= Francis A. Thomas =

American politician (1826–1899)

Francis A. Thomas (1826 – September 28, 1899) was a prominent physician and Republican politician in New York City's 19th ward.

Born in Lewis County, New York, Thomas graduated from the Columbia College of Physicians and Surgeons in 1853. In 1854, he was appointed as house physician for Blackwell's Island, serving for one year.

Thomas was a prominent Republican, helping to found the Sons of Freedom during the Civil War. The Sons of Freedom later merged into the Union League Club.

Elected in 1865, Thomas served as a councilman from the Seventh District from 1866 to 1867. In 1868, Thomas ran on the Republican ticket for the United States House of Representatives against Democrat Fernando Wood, losing in a close and bitterly contested election. He subsequently was made Police Surgeon, and held that office for ten years.

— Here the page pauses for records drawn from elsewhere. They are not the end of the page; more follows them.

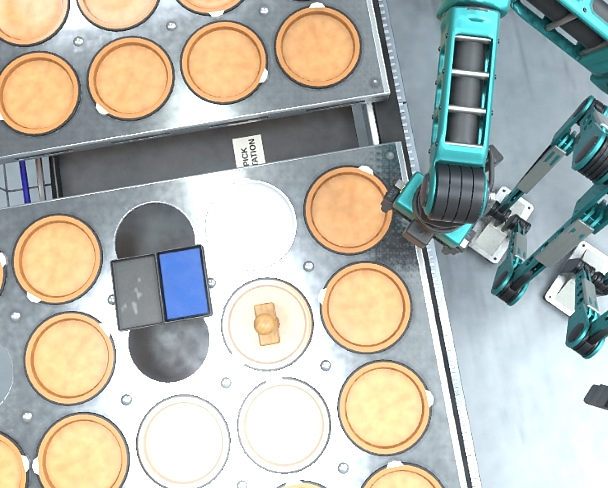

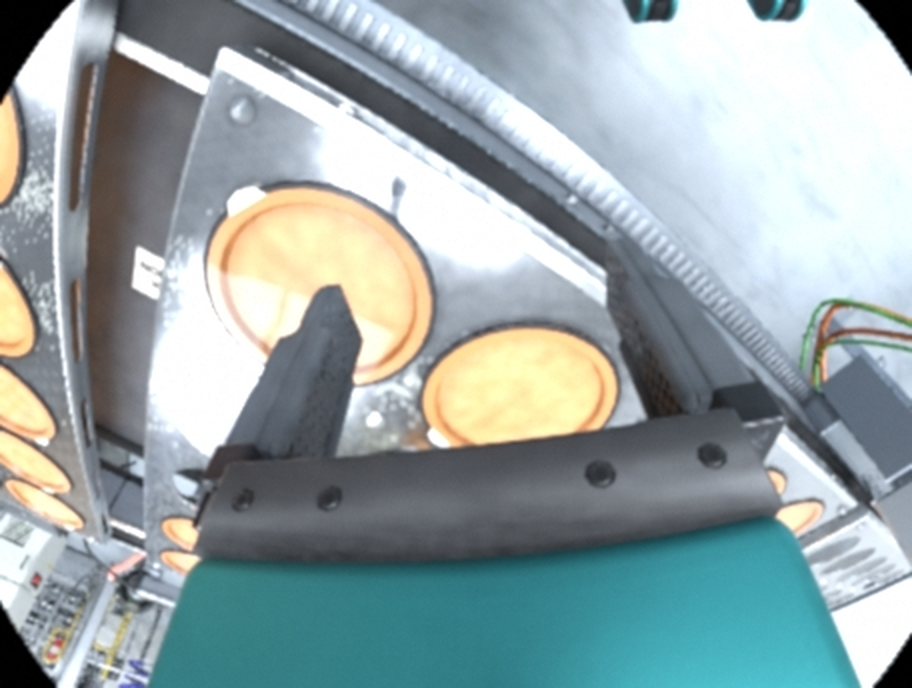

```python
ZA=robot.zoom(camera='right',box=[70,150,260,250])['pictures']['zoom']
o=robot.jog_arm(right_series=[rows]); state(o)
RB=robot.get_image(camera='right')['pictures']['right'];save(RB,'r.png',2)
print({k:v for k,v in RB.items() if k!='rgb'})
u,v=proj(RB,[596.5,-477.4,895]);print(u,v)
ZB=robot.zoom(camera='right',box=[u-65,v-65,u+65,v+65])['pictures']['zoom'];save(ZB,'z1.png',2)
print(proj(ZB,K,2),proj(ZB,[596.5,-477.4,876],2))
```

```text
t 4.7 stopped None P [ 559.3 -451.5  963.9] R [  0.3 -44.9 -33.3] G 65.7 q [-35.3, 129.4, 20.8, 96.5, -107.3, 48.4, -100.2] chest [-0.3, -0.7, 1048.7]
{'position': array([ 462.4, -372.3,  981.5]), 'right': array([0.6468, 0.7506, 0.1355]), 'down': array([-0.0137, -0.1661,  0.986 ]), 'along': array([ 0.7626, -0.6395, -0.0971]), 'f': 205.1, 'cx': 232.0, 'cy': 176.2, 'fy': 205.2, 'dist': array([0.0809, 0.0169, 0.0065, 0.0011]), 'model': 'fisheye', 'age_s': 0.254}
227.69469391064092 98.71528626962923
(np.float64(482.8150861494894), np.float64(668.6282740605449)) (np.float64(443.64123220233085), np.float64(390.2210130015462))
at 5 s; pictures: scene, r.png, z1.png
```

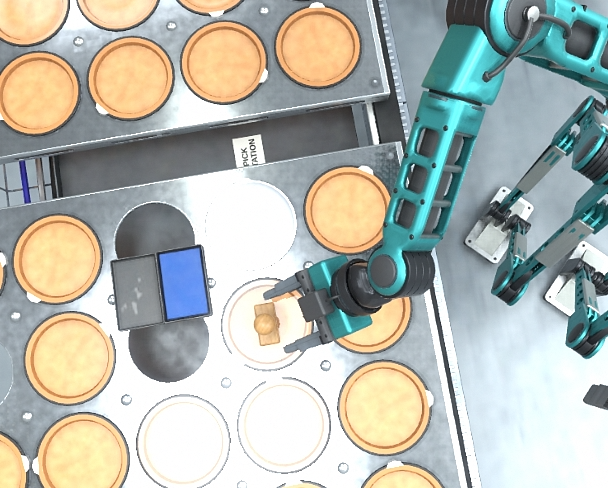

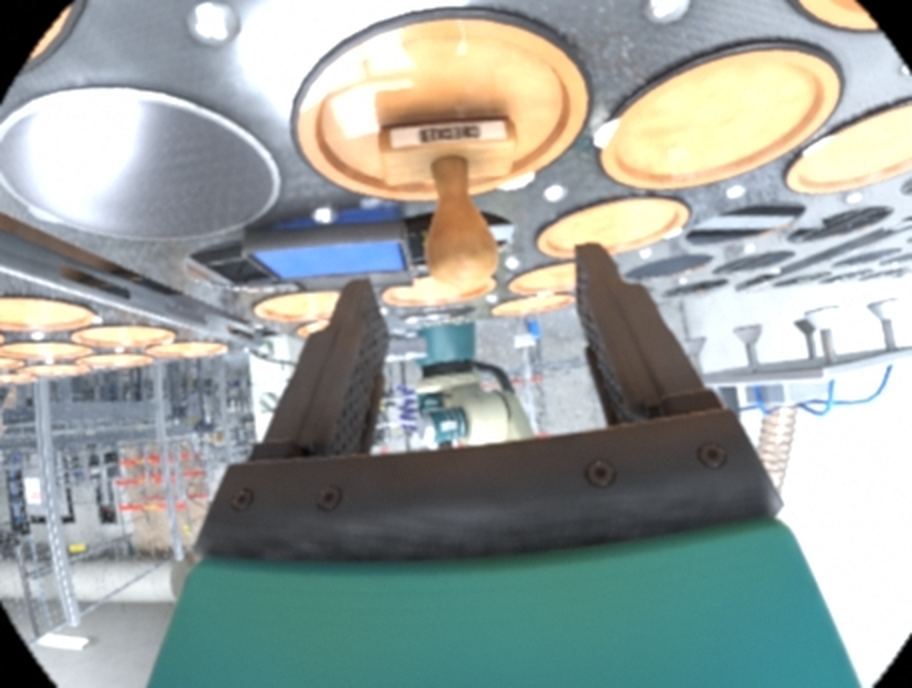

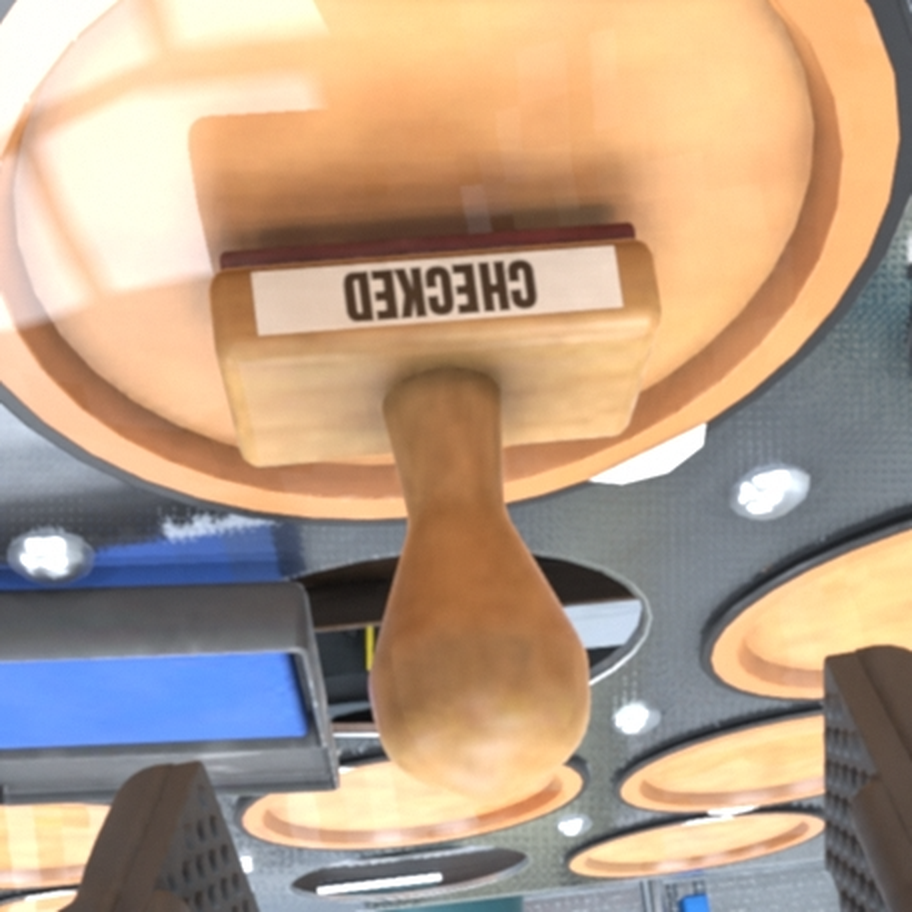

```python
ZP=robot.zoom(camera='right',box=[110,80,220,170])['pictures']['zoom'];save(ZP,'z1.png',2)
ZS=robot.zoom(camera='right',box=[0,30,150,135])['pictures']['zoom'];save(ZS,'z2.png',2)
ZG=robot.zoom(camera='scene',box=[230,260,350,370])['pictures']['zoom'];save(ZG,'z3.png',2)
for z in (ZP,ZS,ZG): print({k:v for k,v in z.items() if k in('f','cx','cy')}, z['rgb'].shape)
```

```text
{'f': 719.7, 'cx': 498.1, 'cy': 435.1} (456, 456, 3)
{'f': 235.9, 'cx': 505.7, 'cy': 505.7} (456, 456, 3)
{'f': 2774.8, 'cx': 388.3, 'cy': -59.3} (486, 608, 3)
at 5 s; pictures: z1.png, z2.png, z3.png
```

On September 26, 1899, Thomas was struck by a Lexington Avenue cable car while crossing 85th Street near his home and died two days later at Presbyterian Hospital.

==Notes==
- However, in "Fernando Wood: A Political Biography", Jerome Mushkat characterizes Thomas as a "token candidate", which seems to be borne out by Wood winning with 57.6% of the vote to Thomas's 35.7%.